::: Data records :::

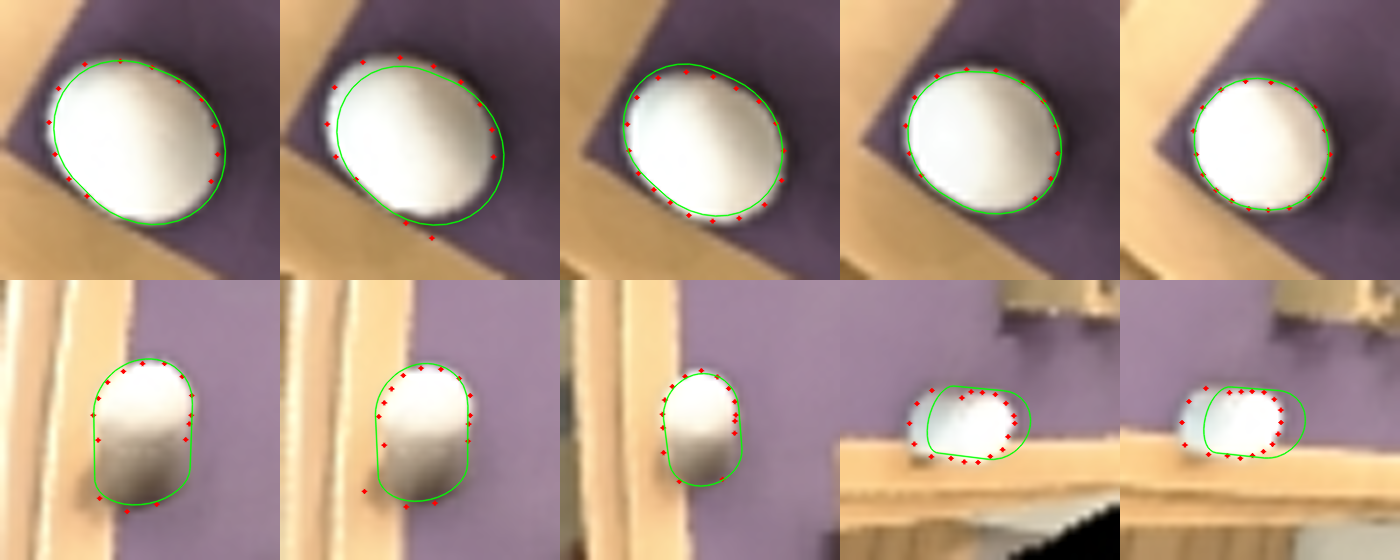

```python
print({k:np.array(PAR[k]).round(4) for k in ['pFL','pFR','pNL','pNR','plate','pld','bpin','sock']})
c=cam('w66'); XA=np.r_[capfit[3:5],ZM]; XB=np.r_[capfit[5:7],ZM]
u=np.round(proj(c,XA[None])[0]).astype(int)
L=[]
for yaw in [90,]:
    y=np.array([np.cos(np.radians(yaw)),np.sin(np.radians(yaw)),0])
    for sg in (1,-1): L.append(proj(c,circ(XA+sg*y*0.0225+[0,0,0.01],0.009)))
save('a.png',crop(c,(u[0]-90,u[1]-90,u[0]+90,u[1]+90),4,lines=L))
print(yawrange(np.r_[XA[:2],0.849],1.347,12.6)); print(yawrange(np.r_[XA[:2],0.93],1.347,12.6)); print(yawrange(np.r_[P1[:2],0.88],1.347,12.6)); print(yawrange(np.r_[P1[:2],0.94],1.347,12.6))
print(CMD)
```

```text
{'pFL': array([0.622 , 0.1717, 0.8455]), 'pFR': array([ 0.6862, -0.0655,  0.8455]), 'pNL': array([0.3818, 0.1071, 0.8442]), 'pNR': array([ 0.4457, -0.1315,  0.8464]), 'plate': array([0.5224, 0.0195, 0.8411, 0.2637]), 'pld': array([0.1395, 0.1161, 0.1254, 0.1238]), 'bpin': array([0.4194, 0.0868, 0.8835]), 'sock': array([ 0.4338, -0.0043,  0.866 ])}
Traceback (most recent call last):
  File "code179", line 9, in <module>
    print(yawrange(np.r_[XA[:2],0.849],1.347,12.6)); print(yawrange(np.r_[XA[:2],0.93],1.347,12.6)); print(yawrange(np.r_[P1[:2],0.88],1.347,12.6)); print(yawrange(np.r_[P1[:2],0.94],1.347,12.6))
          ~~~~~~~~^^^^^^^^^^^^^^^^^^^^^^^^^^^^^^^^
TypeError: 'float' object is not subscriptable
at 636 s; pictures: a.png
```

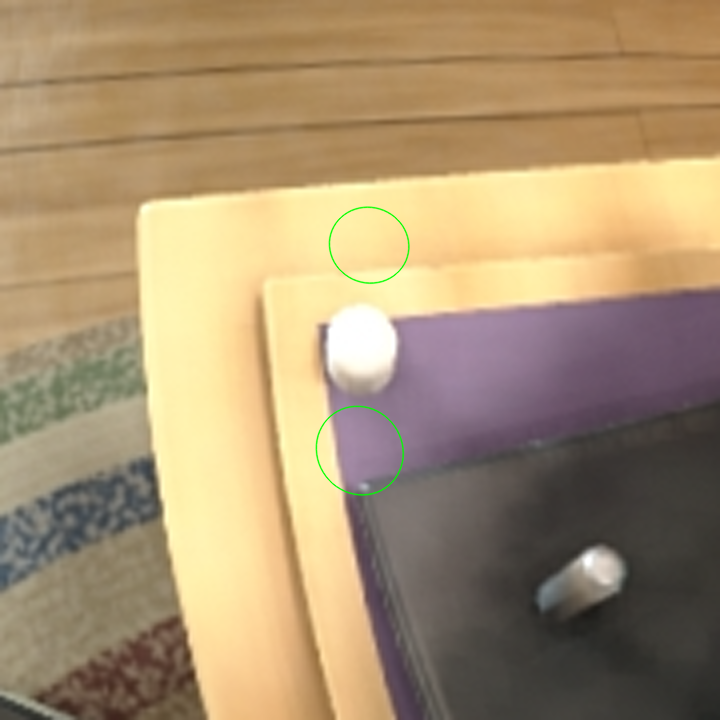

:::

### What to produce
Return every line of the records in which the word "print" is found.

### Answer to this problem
print({k:np.array(PAR[k]).round(4) for k in ['pFL','pFR','pNL','pNR','plate','pld','bpin','sock']})
print(yawrange(np.r_[XA[:2],0.849],1.347,12.6)); print(yawrange(np.r_[XA[:2],0.93],1.347,12.6)); print(yawrange(np.r_[P1[:2],0.88],1.347,12.6)); print(yawrange(np.r_[P1[:2],0.94],1.347,12.6))
print(CMD)
    print(yawrange(np.r_[XA[:2],0.849],1.347,12.6)); print(yawrange(np.r_[XA[:2],0.93],1.347,12.6)); print(yawrange(np.r_[P1[:2],0.88],1.347,12.6)); print(yawrange(np.r_[P1[:2],0.94],1.347,12.6))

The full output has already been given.